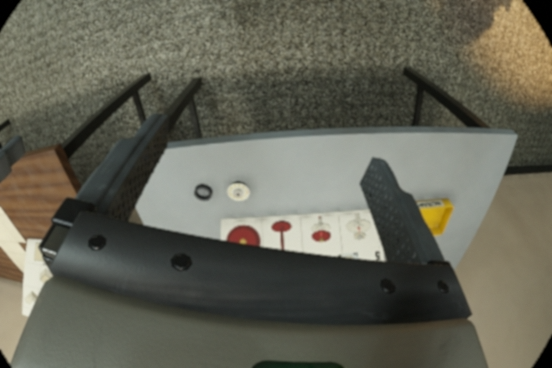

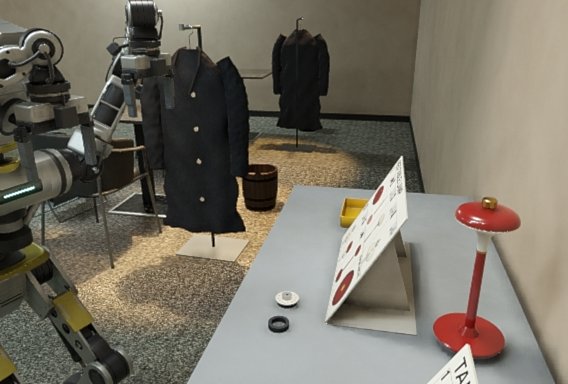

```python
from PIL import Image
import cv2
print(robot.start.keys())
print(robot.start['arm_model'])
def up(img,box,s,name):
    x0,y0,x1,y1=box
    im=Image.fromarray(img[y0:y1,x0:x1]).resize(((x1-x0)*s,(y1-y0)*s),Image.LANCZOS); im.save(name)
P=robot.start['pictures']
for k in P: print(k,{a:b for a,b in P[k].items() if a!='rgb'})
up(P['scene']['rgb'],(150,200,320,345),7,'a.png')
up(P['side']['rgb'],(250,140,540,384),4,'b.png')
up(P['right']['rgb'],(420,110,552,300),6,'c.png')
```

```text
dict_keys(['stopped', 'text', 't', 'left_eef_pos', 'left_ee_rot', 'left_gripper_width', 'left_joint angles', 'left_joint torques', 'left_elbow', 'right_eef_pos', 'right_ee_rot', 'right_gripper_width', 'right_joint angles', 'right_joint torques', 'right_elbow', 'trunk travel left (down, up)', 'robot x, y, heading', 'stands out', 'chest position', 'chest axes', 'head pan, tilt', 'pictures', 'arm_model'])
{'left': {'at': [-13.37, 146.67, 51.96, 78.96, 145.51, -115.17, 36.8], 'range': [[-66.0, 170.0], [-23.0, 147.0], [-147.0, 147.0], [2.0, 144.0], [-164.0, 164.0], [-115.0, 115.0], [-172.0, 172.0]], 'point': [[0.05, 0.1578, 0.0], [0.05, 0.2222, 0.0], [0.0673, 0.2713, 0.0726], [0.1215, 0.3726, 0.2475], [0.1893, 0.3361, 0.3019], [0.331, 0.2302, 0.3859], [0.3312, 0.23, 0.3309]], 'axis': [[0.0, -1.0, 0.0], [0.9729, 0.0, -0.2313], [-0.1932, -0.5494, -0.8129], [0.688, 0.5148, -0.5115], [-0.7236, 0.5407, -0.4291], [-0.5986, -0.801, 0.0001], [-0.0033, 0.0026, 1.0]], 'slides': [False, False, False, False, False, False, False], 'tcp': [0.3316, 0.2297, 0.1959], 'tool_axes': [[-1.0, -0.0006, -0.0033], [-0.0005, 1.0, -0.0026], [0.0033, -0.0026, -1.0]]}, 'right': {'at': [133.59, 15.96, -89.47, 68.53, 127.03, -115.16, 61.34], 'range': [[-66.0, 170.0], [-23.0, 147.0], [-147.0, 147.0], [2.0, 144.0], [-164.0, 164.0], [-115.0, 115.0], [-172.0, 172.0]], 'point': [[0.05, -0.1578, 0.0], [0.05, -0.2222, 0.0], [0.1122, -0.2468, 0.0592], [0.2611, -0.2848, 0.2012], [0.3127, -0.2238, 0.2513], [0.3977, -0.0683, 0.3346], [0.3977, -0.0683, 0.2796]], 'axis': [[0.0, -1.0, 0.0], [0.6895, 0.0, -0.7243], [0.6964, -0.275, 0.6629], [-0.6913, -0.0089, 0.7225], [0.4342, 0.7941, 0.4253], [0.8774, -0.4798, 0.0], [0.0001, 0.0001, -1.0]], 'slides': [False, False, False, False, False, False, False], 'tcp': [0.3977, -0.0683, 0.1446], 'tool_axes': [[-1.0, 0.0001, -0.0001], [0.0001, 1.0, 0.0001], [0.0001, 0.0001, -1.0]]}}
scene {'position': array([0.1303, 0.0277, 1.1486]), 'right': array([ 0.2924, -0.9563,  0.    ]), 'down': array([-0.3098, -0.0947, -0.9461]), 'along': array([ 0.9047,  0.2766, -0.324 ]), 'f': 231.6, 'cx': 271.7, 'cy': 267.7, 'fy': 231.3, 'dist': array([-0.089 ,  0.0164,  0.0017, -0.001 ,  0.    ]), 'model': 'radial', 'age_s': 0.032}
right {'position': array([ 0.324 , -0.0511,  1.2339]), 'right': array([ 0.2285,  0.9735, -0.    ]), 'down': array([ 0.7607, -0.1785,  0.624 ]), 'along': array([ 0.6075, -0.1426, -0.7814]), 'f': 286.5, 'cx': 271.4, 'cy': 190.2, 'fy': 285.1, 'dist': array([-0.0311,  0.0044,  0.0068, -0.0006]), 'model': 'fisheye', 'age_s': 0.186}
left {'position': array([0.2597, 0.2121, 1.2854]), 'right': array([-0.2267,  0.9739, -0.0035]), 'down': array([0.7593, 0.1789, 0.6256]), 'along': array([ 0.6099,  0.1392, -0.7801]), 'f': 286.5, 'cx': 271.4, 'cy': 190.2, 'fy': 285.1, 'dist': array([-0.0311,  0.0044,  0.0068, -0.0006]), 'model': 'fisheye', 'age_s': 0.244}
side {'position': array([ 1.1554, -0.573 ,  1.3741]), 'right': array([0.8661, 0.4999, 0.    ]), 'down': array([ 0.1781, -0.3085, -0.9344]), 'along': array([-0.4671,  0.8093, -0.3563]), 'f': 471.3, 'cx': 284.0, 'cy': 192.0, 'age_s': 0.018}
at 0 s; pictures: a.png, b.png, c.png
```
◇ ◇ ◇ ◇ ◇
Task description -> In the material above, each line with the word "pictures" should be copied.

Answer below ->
P=robot.start['pictures']
dict_keys(['stopped', 'text', 't', 'left_eef_pos', 'left_ee_rot', 'left_gripper_width', 'left_joint angles', 'left_joint torques', 'left_elbow', 'right_eef_pos', 'right_ee_rot', 'right_gripper_width', 'right_joint angles', 'right_joint torques', 'right_elbow', 'trunk travel left (down, up)', 'robot x, y, heading', 'stands out', 'chest position', 'chest axes', 'head pan, tilt', 'pictures', 'arm_model'])
at 0 s; pictures: a.png, b.png, c.png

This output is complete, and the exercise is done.